The inflation rate for sugar, jam and confectionary last month was -2.5%.
The month before, it was -1.9% and in September 2017 it was 7.2%.
Overall food inflation last month was 2.6%, compared to 2.7% the previous month and 3.8% last year.
Namibia's overall inflation rate was 4.8%, the highest this year, but still lower than the 5.6% of September 2017.
Schade expects that should Namib Mill's latest price increases be passed onto the consumer, overall inflation could rise by 0.3 percentage points.
Transport
Following housing, water and electricity, transport is the third heaviest item in the consumer basket.
Out of every N$100 disposable income a consumer has, N$14.28 is spent on transport.
Inflation for the operational transport equipment, a subcategory which includes fuel, was 13.3% in September.
This presents the third consecutive month that the inflation rate has reached double digits.
Shade warned that rising fuel prices could affect other food prices – especially items such as fruit which are imported over long distances from South Africa. The fruit inflation rate last month stood at 15.3%, the highest this year and up drastically since last year when it stood at -1.7%.
Namib Mills
Schade said the Namib Mills price hikes were not unexpected.
“Monthly average prices for white and yellow maize as well as wheat have increased on the JSE since the beginning of the year by 28%, 24% and 11%. Prices for delivery in December point at further increases.”

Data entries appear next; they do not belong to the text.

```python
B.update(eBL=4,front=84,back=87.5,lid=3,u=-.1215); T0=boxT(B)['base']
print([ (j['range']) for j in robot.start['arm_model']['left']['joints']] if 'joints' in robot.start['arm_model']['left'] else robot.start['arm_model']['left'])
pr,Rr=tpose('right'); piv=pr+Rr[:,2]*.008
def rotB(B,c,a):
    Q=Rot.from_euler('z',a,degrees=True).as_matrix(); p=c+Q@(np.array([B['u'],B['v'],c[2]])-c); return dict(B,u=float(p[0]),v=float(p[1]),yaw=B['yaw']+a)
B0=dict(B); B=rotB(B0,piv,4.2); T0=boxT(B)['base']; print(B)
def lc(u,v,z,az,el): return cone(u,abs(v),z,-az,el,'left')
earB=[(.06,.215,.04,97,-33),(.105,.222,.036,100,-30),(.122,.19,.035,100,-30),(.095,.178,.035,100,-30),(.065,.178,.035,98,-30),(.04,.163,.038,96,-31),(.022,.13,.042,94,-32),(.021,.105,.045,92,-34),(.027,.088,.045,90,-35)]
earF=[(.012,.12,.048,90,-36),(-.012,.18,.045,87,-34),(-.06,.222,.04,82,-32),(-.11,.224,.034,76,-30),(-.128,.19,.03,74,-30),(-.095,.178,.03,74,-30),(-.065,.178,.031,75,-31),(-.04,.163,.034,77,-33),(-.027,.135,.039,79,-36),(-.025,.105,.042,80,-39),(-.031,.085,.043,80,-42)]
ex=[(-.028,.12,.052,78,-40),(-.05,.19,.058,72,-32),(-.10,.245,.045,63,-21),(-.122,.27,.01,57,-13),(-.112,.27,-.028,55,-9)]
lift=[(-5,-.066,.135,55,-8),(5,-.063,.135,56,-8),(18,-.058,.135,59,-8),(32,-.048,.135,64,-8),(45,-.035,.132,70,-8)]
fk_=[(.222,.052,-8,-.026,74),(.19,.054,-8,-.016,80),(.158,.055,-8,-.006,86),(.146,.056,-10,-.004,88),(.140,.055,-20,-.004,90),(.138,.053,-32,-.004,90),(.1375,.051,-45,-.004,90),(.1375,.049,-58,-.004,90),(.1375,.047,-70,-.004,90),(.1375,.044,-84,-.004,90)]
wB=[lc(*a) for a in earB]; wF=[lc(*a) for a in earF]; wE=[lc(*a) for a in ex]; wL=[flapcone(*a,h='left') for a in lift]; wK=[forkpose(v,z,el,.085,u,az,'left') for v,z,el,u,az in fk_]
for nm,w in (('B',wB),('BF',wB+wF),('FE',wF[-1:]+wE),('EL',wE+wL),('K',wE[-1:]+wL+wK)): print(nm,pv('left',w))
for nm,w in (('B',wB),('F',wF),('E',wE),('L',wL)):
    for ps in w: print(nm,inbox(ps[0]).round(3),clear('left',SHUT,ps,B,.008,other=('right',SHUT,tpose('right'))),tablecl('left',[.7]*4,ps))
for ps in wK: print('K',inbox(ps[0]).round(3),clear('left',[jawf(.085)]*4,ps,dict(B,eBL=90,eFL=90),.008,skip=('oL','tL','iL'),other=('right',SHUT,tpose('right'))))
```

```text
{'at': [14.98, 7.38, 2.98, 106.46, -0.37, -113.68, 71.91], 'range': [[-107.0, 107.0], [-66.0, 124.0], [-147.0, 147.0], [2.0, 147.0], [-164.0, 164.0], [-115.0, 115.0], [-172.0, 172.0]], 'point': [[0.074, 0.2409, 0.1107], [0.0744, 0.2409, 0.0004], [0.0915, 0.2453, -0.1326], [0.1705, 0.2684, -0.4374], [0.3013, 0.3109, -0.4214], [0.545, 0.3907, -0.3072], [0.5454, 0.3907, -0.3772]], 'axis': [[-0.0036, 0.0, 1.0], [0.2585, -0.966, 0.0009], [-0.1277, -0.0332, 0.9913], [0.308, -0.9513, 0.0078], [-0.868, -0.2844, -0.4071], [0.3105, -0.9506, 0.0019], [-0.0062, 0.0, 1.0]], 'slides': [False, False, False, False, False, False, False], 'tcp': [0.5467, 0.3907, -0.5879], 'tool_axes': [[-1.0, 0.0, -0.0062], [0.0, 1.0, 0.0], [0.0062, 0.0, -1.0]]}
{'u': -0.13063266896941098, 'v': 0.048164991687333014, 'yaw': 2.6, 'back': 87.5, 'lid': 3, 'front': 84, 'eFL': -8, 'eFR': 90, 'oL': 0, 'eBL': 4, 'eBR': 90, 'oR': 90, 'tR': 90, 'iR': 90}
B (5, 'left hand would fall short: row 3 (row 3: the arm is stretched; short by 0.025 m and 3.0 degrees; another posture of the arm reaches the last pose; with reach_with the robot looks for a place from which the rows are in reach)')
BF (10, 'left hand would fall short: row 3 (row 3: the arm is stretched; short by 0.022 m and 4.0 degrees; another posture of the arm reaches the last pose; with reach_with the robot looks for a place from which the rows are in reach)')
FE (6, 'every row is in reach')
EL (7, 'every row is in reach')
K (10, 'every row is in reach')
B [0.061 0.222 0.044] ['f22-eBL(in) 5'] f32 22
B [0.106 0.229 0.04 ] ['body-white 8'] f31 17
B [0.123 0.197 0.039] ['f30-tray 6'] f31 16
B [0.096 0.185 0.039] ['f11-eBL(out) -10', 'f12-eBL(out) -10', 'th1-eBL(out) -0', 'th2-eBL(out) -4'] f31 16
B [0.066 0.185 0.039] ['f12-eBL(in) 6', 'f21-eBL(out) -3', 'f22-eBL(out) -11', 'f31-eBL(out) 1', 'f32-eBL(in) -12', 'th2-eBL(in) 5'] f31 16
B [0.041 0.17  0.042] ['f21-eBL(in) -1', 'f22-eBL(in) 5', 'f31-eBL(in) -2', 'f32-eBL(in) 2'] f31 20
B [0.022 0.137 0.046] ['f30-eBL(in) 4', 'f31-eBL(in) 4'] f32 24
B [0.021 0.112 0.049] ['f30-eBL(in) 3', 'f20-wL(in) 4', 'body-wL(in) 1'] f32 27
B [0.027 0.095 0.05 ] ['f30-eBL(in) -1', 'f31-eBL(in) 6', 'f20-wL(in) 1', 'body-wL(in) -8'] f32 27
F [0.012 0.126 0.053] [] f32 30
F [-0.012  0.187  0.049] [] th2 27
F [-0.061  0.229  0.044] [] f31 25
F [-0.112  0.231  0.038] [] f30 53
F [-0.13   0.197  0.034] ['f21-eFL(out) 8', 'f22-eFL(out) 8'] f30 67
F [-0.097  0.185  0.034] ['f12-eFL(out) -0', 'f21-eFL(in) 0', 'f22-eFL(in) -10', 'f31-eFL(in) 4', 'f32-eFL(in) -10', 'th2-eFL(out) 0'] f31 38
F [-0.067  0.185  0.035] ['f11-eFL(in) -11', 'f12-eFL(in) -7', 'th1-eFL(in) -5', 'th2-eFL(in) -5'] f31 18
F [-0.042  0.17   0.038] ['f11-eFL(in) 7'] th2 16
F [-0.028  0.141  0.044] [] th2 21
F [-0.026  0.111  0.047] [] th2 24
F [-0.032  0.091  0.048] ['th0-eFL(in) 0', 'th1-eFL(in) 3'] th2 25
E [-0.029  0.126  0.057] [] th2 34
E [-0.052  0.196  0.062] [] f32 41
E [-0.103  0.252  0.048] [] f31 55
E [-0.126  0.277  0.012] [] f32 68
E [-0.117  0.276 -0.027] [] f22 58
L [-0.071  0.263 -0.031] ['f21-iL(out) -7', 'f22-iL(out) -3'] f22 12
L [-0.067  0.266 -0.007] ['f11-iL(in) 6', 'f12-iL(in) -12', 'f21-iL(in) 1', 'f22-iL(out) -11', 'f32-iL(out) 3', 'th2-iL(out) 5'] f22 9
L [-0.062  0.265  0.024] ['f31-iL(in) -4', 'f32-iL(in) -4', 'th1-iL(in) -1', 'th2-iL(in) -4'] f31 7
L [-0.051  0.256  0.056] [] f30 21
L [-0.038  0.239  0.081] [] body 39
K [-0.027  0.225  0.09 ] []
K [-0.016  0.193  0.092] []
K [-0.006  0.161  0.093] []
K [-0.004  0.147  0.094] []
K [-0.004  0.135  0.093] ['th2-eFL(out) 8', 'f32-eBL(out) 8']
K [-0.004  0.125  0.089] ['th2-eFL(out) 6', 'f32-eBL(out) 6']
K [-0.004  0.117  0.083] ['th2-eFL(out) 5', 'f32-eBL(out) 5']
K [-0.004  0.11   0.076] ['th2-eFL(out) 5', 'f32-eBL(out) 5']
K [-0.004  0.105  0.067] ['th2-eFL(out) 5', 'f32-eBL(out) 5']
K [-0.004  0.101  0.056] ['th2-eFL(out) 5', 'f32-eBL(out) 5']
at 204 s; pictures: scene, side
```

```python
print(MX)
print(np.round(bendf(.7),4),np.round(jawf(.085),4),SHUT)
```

Collard on Friday said a number of factors influenced the price increases, including the weakening of the South African rand, to which the Namibian dollar is linked. He further said Namibia's economic policies were not supportive of growth.
Indirect taxes such as levies, including fuel levies, affect the cost of doing business in the country, making it “quite expensive”.
Such costs form part of the cost of sales, he said, and no business could afford to carry the costs over a period of extended time, as a company could face bankruptcy.
As a result, businesses have no choice but to pass the costs on to the consumer.
Collard said Namib Mills had made attempts to convince the government that the cost of business has to be kept low in order to protect consumers from unrealistic price increases.
“The economy is not at a good place at this stage,” he said.
Collard added that despite the gloomy news for consumers at the end of the year, there is a glimmer of light at the end of the tunnel.
It is likely, he said, that there could be a price decrease on maize meal at the beginning of next year.